Au Royaume-Uni, le soupçon de biais racial resurgit dans une vaste affaire d’exploitation sexuelle
Au Royaume-Uni, le soupçon de biais racial resurgit dans une vaste affaire d’exploitation sexuelle
Par Philippe Bernard (Londres, correspondant)
L’enquête du « Daily Mirror » sur un réseau pakistanais met en question l’attitude des élus et des autorités.
Les élus travaillistes et la police locale ont-ils fermé les yeux sur l’exploitation sexuelle à grande échelle sur des mineures dans des villes défavorisées du Royaume-Uni par des gangs d’hommes principalement d’origine pakistanaise, par crainte d’être accusés de racisme ? Le soupçon, confirmé en 2014 à Rotherham (nord de l’Angleterre), resurgit depuis la publication par le Daily Mirror, le 11 mars, d’une enquête portant sur la ville de Telford, dans le centre du pays. Ce tabloïd, proche du Labour, agrège des témoignages remontant jusqu’aux années 1980, pour affirmer que « près d’un millier de jeunes filles, certaines âgées de seulement 11 ans, [y] ont été violées, battues et vendues comme esclaves sexuelles ».
Ce trafic, souvent organisé par des gérants de fast-food, avait été révélé au début des années 2010 et sept hommes avaient été condamnés en 2013 à des peines de prison. Tous étaient d’origine pakistanaise tandis que leurs victimes étaient « blanches », selon une nomenclature courante au Royaume-Uni. Mais selon le Mirror, alors que d’autres accusations avaient été portées, « les autorités ont négligé de conserver le signalement des membres des communautés asiatiques [Indiens et Pakistanais] par peur du “racisme” ». Connu depuis longtemps, le trafic de jeunes filles et leur exploitation auraient pris, à Telford, une ampleur beaucoup plus vaste que celle reconnue par les autorités.
Sordides, les récits publiés par le quotidien décrivent un système où des adolescentes, voire des fillettes, de milieux pauvres, sont attirées par les cadeaux d’hommes sans scrupule, rendues dépendantes par l’alcool ou la drogue puis utilisées comme esclaves sexuelles. « Chaque nuit, j’étais forcée d’avoir des relations sexuelles avec plusieurs hommes dans des fast-foods dégoûtants et des maisons sales, affirme une femme, âgée de 14 ans à l’époque des faits. Je devais prendre la pilule du lendemain deux fois par semaines sans poser de questions. »
Scepticisme
Les témoignages du Mirror accablent aussi les services sociaux, qui auraient fermé les yeux, et la police, qui aurait rejeté des plaignantes, les considérant comme « consentantes ». Il décrit les ravages causés à long terme en termes de santé mentale. Alors que les auteurs des sévices se seraient comptés par dizaines voire centaines, seuls sept ont été condamnés. Tom Harding, le chef de la police locale, estime que le « millier » de victimes recensées par le journal est un chiffre gonflé pour « faire du sensationnel » avec des faits accumulés « depuis vingt ou trente ans ».

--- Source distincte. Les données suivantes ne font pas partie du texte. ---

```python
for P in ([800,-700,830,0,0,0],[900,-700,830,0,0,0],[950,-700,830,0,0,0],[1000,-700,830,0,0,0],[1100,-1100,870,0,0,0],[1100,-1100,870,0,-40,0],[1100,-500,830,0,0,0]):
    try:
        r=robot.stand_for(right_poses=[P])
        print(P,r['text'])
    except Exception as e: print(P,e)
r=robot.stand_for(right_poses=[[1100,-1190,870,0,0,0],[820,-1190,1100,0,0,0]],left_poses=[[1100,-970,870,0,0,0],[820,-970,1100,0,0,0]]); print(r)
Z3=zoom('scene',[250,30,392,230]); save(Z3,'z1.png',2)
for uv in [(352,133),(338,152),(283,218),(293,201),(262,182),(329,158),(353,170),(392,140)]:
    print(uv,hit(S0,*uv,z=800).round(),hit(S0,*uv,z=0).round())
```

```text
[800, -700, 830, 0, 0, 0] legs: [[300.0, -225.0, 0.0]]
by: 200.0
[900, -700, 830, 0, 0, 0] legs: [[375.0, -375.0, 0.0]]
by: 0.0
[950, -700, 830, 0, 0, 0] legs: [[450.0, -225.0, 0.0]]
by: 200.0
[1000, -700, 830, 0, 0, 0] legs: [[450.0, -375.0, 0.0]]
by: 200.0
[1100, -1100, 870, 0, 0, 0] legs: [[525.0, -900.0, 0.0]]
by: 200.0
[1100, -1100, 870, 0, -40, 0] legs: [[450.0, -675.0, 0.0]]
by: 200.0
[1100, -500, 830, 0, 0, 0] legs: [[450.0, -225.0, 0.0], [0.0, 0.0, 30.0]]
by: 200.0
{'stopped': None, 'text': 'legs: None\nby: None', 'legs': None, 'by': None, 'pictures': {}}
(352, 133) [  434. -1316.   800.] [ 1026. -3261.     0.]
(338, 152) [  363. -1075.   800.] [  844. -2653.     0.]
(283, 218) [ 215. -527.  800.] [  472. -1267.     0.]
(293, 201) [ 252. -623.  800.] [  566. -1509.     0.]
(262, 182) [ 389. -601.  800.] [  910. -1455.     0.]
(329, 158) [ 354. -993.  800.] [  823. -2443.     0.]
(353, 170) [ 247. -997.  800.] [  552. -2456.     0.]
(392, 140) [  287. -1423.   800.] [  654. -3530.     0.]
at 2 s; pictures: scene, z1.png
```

Lors des procès de 2013, les policiers avaient estimé à une centaine le nombre de jeunes filles victimes. Le commissaire dit travailler aujourd’hui sur 46 plaintes ou signalements et assure que les auteurs de crimes et délits sexuels « reflètent proportionnellement la diversité de la population ». A Rotherham, l’enquête a établi que pas moins de 1 400 mineurs ont été livrés à des prédateurs sexuels entre 1997 et 2013.
Devant l’émotion suscitée par les accusations du Mirror, la ministre de l’intérieur, Amber Rudd, a confirmé que l’enquête indépendante sur les abus sexuels sur les enfants, ouverte en 2014, couvrirait Telford. Il ne s’agit pas d’une procédure de type pénal, mais d’investigations sur les éventuels dysfonctionnements des institutions, notamment les services de santé, de police et d’aide à l’enfance. Plusieurs victimes affirment avoir trouvé porte close, s’être heurté à du scepticisme, voire subi des intimidations lorsqu’elles ont voulu se plaindre.